They ate the food from the metal thing until it ran out. Then he'd tried to find more food for them, but their home only opened when Packleader made it and neither he nor his sister had been able to make it work.  They'd waited for another Big to come and bring food, but no Big came, and they got hungrier and hungrier. His sister's fur began to fall out, and his mouth hurt and bled all the time.  One day his sister wouldn't get up from her sleeping place.

That's when he decided they had to eat Packleader.

It was an awful, Wrong, Badboy thing, but he couldn't think of anything else.

Packleader was enough food for a while longer, but he'd started to worry about what they'd do when it was gone by the time they heard the home opening one day and some more Bigs came.

They didn't bring food, though. And they didn't want to be part of the pack. They put their paws over their noses and made loud noises with their mouths and when they found Packleader those noises got so loud they hurt his ears.

Then one of them rushed at him and his sister and even though he'd never seen a Big in fighting posture he could tell instantly that's what it was. His sister told him to run and got in between him and the Big.  The home was still open and he'd run for the outside.
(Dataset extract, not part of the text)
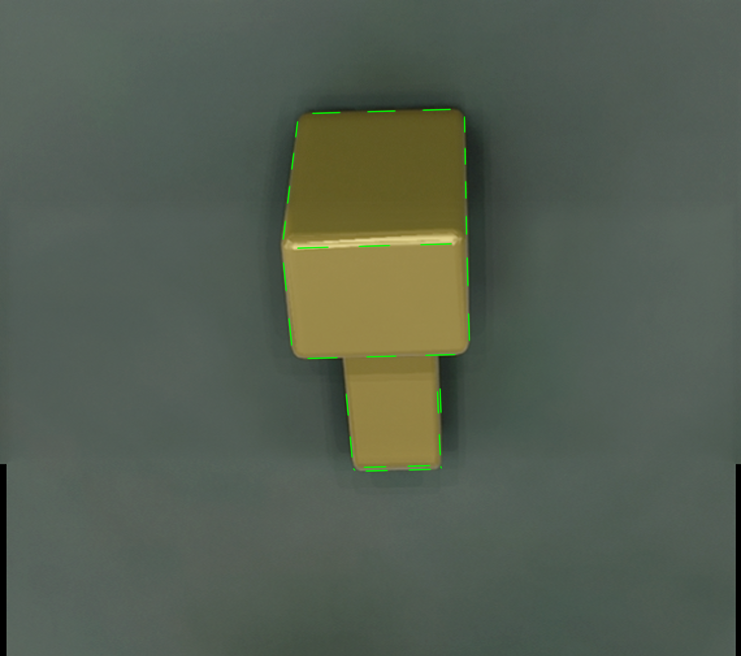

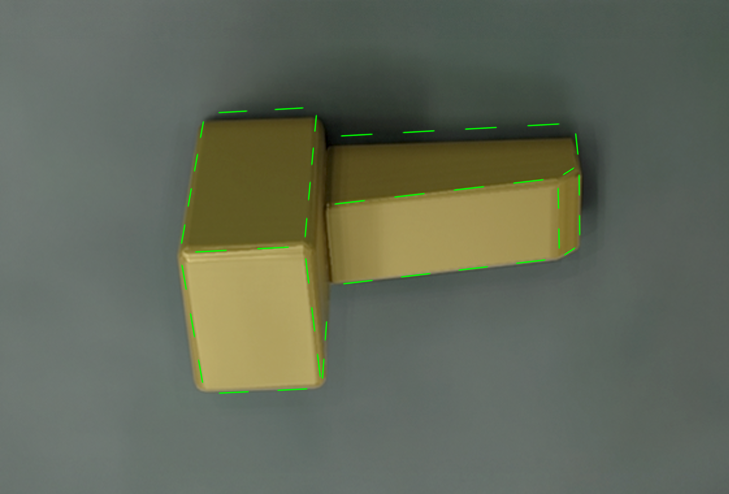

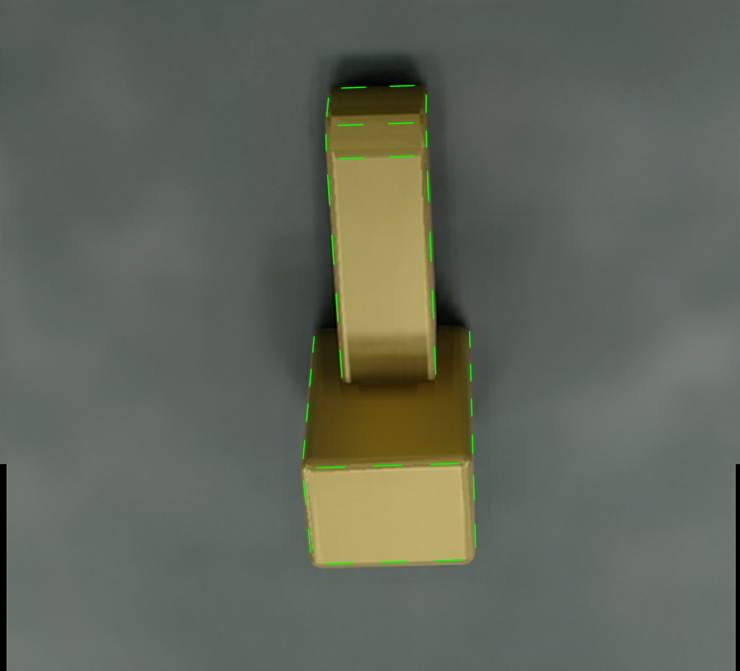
Before he got there he looked back to make sure his sister was following him and just as he did the Big lifted one foot and brought it down hard on her.  There was a crunching noise.

He'd learned that day you don't need teeth to bite someone on the back of the neck.

He ran, and kept running, until the Big stopped chasing him and longer, until his paws were so sore he couldn't bear to put them on the ground, and then he crawled into the smallest place he could find and curled up and cried, for his sister, who was now food, for Packleader, and for himself, who was Wrong, and Badboy, and alone.

The next morning was the first time he was hunted by another pack.

No matter how hard he tried, he couldn't find a pack that would let him be part of them.  If he'd been younger, maybe, or older, the Packleaders wouldn't have cared. Or if he'd been stronger and large, he could have fought a Packleader and taken their pack for himself. But he wasn't strong, or large. He was the right size to sit on a Big's legs when they were resting, which had been just the right size for his old Packleader, but was just the wrong size now.  And no Bigs wanted to be his Packleader, even when he showed them how he could chase his tail as if it was a scurry-food, and pretend to be surprised when he caught it, which had always made his old Packleader happy.

It didn't make the other Bigs happy. One even kicked him, hard, but he remembered what happened to his sister and when he saw the Big's paw go up he dodged, and the kick only hit his side and leg.  It still hurt, even though it didn't turn him into food, and it never stopped hurting, so he couldn't run much anymore.

After than he stayed away from all the Bigs.

So he was hungry, all the time. And hunted. And alone, which was worst of all.

Right now, though, he could smell food.

He crept out of the hole where he'd been hiding from the other packs and tried to work out where the smell was coming from.  His nose told him it was somewhere in the Bigs that hurried by, near the big fast metal things, and he wanted to cry.  He couldn't go out there, among all of them, with their kicking paws and loud noises, especially not near the big fast metal things. He'd seen others get too close to those things and suddenly become flat and food.

He was so hungry, though.

And what if they did kick him? What if he did turn into food? He was alone, and Badboy, and Wrong.

And hungry.

He crept out, just a little way, to see and smell better, belly low to the ground. None of the Bigs paid any attention.  The food smell moved away and he followed it, carefully, as fast as he could.  He couldn't walk very fast, since the Big had kicked him, and the smell got further away, and he wanted to cry again, but then it got much closer really quickly and he realized that the Big carrying the food had stopped.

He looked at it. It wasn't a very big Big, the same size as his old Packleader, and it was with another little Big who was part of its pack.  They made noises with their mouths at each other while he watched them. The smallest Big smelled sad, but the Packleader smelled like it was in fighting posture, even though its paws were on the ground.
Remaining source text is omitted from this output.